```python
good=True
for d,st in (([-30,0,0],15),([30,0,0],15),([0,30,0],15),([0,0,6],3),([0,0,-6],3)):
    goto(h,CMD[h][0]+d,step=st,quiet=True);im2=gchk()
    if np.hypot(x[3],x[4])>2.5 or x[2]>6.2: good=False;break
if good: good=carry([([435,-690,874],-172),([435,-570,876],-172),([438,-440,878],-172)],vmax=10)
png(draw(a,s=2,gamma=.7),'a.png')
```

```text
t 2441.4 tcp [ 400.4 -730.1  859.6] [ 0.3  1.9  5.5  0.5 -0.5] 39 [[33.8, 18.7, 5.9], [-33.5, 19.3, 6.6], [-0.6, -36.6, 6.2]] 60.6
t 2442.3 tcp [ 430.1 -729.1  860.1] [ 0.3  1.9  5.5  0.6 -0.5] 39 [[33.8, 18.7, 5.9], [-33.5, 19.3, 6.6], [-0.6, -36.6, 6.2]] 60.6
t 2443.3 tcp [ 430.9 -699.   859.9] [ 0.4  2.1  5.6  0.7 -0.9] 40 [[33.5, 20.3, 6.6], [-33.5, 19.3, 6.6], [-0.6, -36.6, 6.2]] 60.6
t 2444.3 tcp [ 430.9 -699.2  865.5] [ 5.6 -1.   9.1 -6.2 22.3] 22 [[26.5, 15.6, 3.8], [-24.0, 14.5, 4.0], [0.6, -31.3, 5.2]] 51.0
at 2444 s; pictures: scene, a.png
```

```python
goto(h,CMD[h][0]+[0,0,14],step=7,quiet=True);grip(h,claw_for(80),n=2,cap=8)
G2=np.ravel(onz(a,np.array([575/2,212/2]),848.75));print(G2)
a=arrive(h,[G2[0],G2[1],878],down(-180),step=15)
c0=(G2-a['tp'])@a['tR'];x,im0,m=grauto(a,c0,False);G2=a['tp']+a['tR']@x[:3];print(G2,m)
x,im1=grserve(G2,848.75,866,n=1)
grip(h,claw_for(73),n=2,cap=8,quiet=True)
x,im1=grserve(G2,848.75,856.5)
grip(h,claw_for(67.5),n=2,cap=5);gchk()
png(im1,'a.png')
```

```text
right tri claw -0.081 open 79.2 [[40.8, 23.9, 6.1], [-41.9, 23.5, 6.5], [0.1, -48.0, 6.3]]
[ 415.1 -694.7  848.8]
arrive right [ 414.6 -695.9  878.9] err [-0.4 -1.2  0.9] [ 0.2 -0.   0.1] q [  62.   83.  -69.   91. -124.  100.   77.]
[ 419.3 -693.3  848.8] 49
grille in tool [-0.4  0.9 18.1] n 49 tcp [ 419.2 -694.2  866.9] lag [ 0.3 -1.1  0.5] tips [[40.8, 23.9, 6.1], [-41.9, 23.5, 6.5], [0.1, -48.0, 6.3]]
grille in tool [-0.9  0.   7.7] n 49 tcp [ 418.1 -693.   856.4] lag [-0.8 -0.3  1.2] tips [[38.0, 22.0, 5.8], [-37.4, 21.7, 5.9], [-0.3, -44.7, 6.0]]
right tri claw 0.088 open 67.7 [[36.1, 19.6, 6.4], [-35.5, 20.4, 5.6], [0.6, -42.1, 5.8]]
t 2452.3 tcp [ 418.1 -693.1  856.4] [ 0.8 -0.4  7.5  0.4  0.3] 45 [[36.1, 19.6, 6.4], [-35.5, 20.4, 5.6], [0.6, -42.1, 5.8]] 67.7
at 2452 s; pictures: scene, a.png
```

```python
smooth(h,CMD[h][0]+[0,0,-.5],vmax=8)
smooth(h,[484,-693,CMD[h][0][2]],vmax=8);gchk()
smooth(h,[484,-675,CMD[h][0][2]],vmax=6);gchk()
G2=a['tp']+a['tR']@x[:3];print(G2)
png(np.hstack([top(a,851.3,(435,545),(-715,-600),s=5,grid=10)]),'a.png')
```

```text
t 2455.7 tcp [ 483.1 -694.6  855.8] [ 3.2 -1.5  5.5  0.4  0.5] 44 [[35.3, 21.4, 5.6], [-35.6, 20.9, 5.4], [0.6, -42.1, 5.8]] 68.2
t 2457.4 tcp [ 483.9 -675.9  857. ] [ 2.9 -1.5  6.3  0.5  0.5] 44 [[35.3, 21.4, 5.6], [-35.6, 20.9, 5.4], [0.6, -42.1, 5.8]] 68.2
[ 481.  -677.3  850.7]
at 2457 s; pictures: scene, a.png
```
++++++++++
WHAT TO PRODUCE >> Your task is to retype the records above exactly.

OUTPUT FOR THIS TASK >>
```python
good=True
for d,st in (([-30,0,0],15),([30,0,0],15),([0,30,0],15),([0,0,6],3),([0,0,-6],3)):
    goto(h,CMD[h][0]+d,step=st,quiet=True);im2=gchk()
    if np.hypot(x[3],x[4])>2.5 or x[2]>6.2: good=False;break
if good: good=carry([([435,-690,874],-172),([435,-570,876],-172),([438,-440,878],-172)],vmax=10)
png(draw(a,s=2,gamma=.7),'a.png')
```

```text
t 2441.4 tcp [ 400.4 -730.1  859.6] [ 0.3  1.9  5.5  0.5 -0.5] 39 [[33.8, 18.7, 5.9], [-33.5, 19.3, 6.6], [-0.6, -36.6, 6.2]] 60.6
t 2442.3 tcp [ 430.1 -729.1  860.1] [ 0.3  1.9  5.5  0.6 -0.5] 39 [[33.8, 18.7, 5.9], [-33.5, 19.3, 6.6], [-0.6, -36.6, 6.2]] 60.6
t 2443.3 tcp [ 430.9 -699.   859.9] [ 0.4  2.1  5.6  0.7 -0.9] 40 [[33.5, 20.3, 6.6], [-33.5, 19.3, 6.6], [-0.6, -36.6, 6.2]] 60.6
t 2444.3 tcp [ 430.9 -699.2  865.5] [ 5.6 -1.   9.1 -6.2 22.3] 22 [[26.5, 15.6, 3.8], [-24.0, 14.5, 4.0], [0.6, -31.3, 5.2]] 51.0
at 2444 s; pictures: scene, a.png
```

```python
goto(h,CMD[h][0]+[0,0,14],step=7,quiet=True);grip(h,claw_for(80),n=2,cap=8)
G2=np.ravel(onz(a,np.array([575/2,212/2]),848.75));print(G2)
a=arrive(h,[G2[0],G2[1],878],down(-180),step=15)
c0=(G2-a['tp'])@a['tR'];x,im0,m=grauto(a,c0,False);G2=a['tp']+a['tR']@x[:3];print(G2,m)
x,im1=grserve(G2,848.75,866,n=1)
grip(h,claw_for(73),n=2,cap=8,quiet=True)
x,im1=grserve(G2,848.75,856.5)
grip(h,claw_for(67.5),n=2,cap=5);gchk()
png(im1,'a.png')
```

```text
right tri claw -0.081 open 79.2 [[40.8, 23.9, 6.1], [-41.9, 23.5, 6.5], [0.1, -48.0, 6.3]]
[ 415.1 -694.7  848.8]
arrive right [ 414.6 -695.9  878.9] err [-0.4 -1.2  0.9] [ 0.2 -0.   0.1] q [  62.   83.  -69.   91. -124.  100.   77.]
[ 419.3 -693.3  848.8] 49
grille in tool [-0.4  0.9 18.1] n 49 tcp [ 419.2 -694.2  866.9] lag [ 0.3 -1.1  0.5] tips [[40.8, 23.9, 6.1], [-41.9, 23.5, 6.5], [0.1, -48.0, 6.3]]
grille in tool [-0.9  0.   7.7] n 49 tcp [ 418.1 -693.   856.4] lag [-0.8 -0.3  1.2] tips [[38.0, 22.0, 5.8], [-37.4, 21.7, 5.9], [-0.3, -44.7, 6.0]]
right tri claw 0.088 open 67.7 [[36.1, 19.6, 6.4], [-35.5, 20.4, 5.6], [0.6, -42.1, 5.8]]
t 2452.3 tcp [ 418.1 -693.1  856.4] [ 0.8 -0.4  7.5  0.4  0.3] 45 [[36.1, 19.6, 6.4], [-35.5, 20.4, 5.6], [0.6, -42.1, 5.8]] 67.7
at 2452 s; pictures: scene, a.png
```

```python
smooth(h,CMD[h][0]+[0,0,-.5],vmax=8)
smooth(h,[484,-693,CMD[h][0][2]],vmax=8);gchk()
smooth(h,[484,-675,CMD[h][0][2]],vmax=6);gchk()
G2=a['tp']+a['tR']@x[:3];print(G2)
png(np.hstack([top(a,851.3,(435,545),(-715,-600),s=5,grid=10)]),'a.png')
```

```text
t 2455.7 tcp [ 483.1 -694.6  855.8] [ 3.2 -1.5  5.5  0.4  0.5] 44 [[35.3, 21.4, 5.6], [-35.6, 20.9, 5.4], [0.6, -42.1, 5.8]] 68.2
t 2457.4 tcp [ 483.9 -675.9  857. ] [ 2.9 -1.5  6.3  0.5  0.5] 44 [[35.3, 21.4, 5.6], [-35.6, 20.9, 5.4], [0.6, -42.1, 5.8]] 68.2
[ 481.  -677.3  850.7]
at 2457 s; pictures: scene, a.png
```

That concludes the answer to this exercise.